Obstetrics & Gynaecology Publications
Document Type
Article
Publication Date
12-1-2009
Journal
Molecular human reproduction
Volume
15
Issue
12
First Page
789
Last Page
794
Abstract
Recent studies report the production and isolation of a stable bioactive recombinant human bone morphogenetic protein 15 (rhBMP15) that is appropriately processed in HEK-293 cells and activates the SMAD 1/5/8 pathway in mouse granulosa cell cultures. Further, the purified rhBMP15 induces the expression of genes associated with cumulus expansion. Thanks to recent research, we have a greater understanding of the importance of the dialogue that occurs between the oocyte and the granulosa cell layer with regard to regulating folliculogenesis and the acquisition of oocyte developmental competence and maturation. BMP15 is one of the critical components of these intra-follicular communication pathways.
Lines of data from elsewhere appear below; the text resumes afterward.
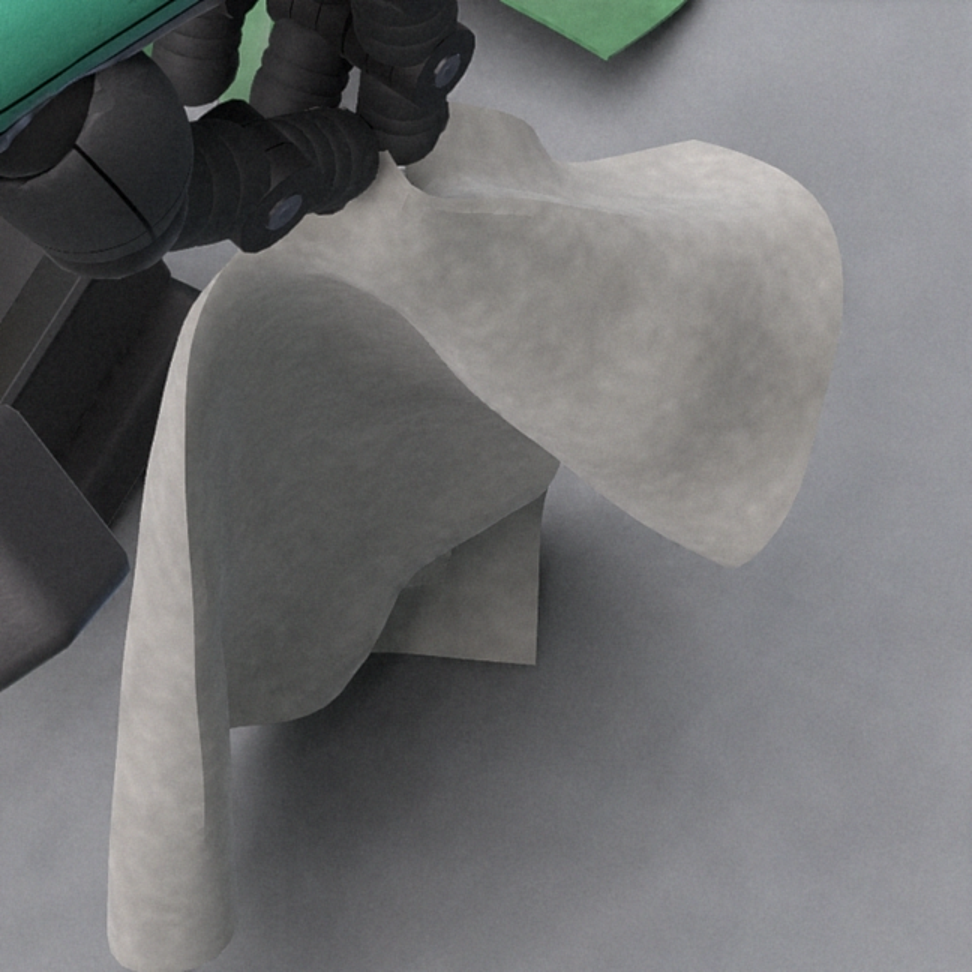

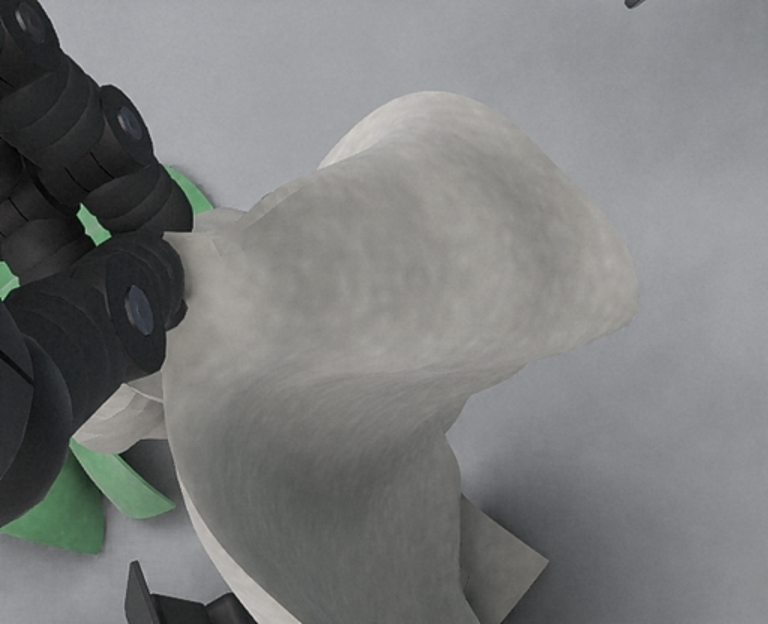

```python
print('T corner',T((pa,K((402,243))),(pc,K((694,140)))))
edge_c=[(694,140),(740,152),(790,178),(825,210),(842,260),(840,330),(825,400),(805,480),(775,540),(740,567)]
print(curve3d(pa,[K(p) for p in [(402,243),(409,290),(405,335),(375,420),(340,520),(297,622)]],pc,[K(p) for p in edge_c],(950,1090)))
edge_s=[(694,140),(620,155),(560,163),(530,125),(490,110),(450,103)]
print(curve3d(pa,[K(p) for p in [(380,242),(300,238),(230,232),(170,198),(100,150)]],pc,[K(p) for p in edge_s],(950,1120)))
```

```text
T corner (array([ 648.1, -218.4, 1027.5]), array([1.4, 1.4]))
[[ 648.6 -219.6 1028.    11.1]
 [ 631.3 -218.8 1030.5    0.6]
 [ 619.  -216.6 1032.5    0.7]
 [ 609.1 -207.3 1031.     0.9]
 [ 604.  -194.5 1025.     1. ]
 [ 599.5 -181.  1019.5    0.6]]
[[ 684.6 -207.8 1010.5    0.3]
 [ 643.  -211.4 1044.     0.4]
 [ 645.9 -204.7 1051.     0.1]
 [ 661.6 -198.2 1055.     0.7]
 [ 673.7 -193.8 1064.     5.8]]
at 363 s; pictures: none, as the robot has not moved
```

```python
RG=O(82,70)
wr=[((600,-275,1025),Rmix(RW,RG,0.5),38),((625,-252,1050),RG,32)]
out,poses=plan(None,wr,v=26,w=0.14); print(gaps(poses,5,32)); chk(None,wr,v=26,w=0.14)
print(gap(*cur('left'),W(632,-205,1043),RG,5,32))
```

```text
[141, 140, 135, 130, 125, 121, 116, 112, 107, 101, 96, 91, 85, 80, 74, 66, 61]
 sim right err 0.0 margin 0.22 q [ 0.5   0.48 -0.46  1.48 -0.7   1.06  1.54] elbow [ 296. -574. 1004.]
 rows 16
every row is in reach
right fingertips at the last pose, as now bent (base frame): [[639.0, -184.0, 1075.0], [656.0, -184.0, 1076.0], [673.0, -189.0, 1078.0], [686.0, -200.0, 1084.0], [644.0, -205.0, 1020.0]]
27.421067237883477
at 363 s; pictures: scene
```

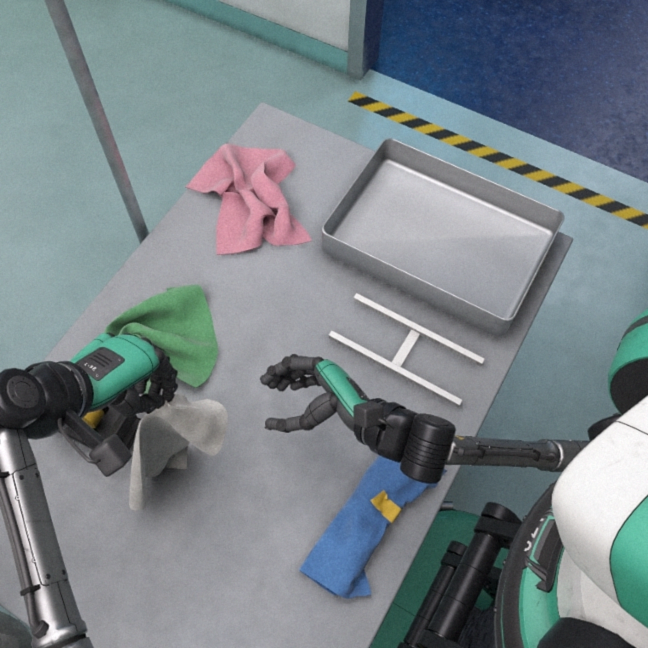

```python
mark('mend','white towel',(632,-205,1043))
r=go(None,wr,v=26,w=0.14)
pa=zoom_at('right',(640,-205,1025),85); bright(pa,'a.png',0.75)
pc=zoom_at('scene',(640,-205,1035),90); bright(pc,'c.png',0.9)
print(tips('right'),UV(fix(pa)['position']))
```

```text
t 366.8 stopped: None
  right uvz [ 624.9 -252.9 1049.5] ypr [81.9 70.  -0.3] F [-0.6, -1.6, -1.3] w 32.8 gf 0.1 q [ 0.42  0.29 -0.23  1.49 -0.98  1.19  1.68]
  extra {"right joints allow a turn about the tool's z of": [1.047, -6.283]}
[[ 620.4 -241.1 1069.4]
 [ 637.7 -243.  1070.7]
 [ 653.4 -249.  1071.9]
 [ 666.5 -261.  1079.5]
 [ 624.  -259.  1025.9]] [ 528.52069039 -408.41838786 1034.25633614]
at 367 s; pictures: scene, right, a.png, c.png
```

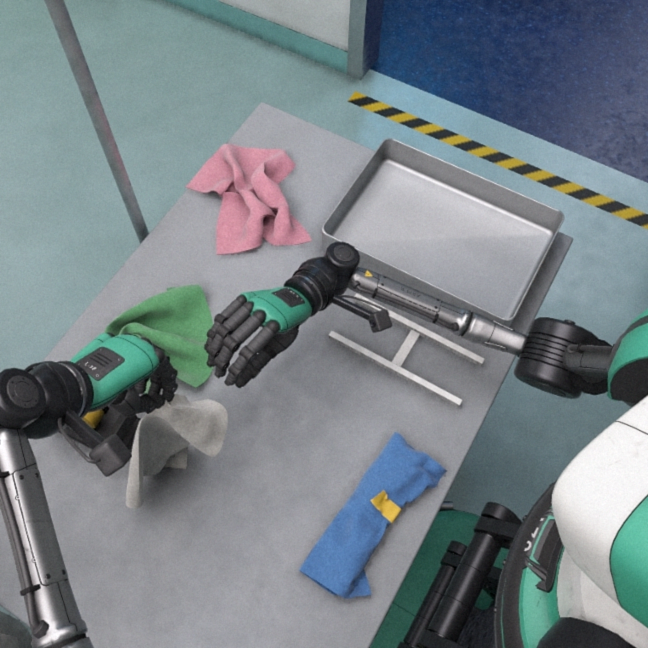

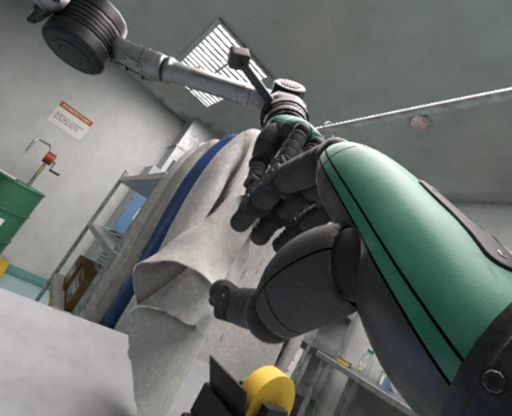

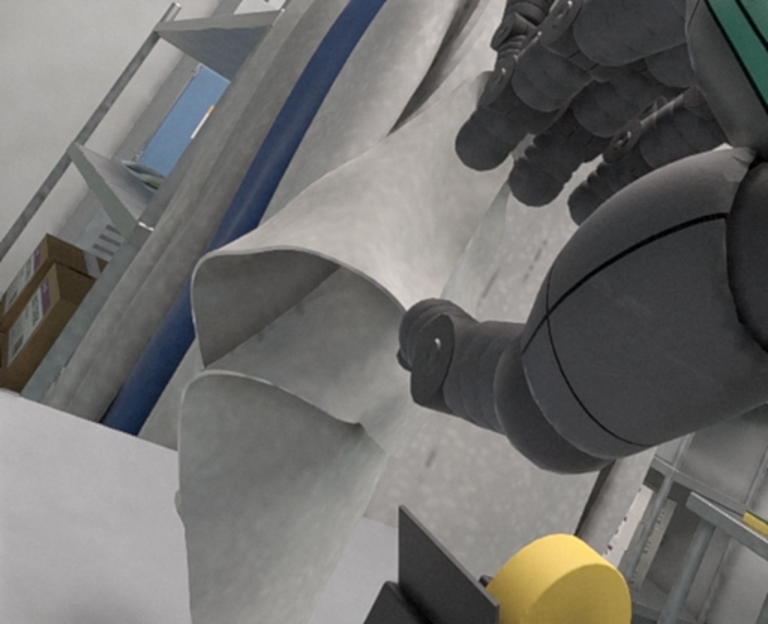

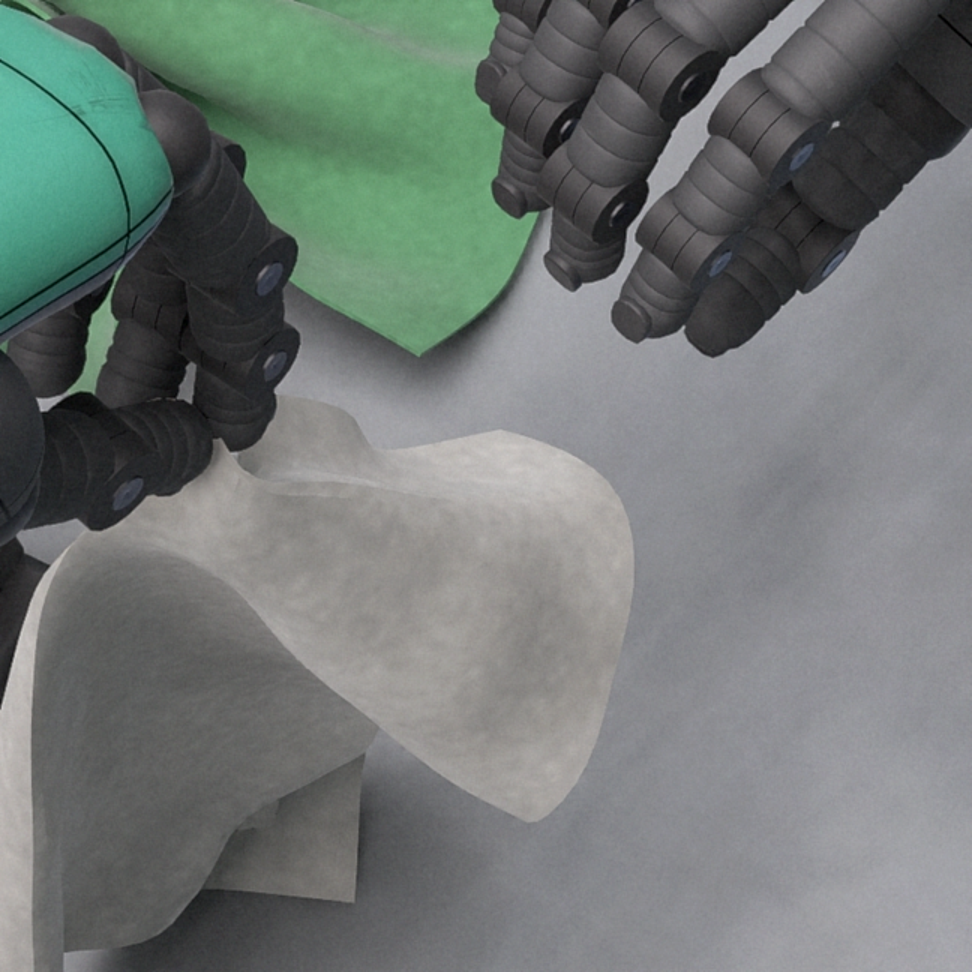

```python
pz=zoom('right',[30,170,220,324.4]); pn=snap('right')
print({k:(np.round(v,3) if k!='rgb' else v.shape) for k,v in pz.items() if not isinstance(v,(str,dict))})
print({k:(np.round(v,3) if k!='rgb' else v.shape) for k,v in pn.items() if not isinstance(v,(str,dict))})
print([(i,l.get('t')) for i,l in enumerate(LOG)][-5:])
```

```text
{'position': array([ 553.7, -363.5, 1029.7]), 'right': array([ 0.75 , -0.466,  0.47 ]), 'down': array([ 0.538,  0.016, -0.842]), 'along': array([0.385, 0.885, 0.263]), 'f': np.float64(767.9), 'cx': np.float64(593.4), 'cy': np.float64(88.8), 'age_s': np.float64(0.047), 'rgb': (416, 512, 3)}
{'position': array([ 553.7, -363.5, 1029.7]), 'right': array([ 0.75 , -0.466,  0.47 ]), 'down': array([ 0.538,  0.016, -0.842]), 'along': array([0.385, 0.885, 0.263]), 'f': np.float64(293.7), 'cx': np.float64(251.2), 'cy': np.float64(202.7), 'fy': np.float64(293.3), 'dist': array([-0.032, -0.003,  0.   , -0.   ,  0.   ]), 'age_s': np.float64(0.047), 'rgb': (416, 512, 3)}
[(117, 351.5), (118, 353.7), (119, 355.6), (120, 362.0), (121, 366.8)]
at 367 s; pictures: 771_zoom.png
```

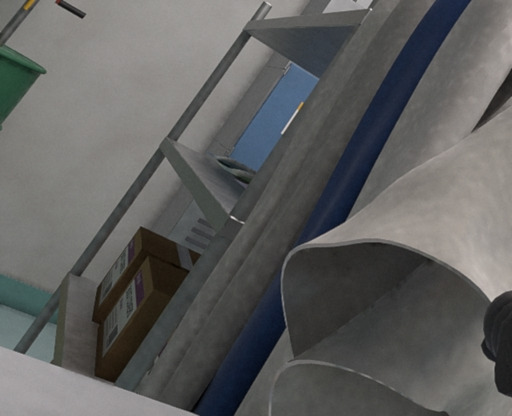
The production of recombinant human BMP15 is important for understanding the biochemistry of this specific pathway and for also fully understanding its functional contributions to mediating oocyte development. The production of a stable recombinant human BMP15 is also important for use in experiments aimed at optimizing ovarian stimulation protocols and in vitro oocyte maturation methods. This is required to improve oocyte and embryonic developmental competence and increase our ability to effectively use in vitro methods for animal production and the treatment of human infertility.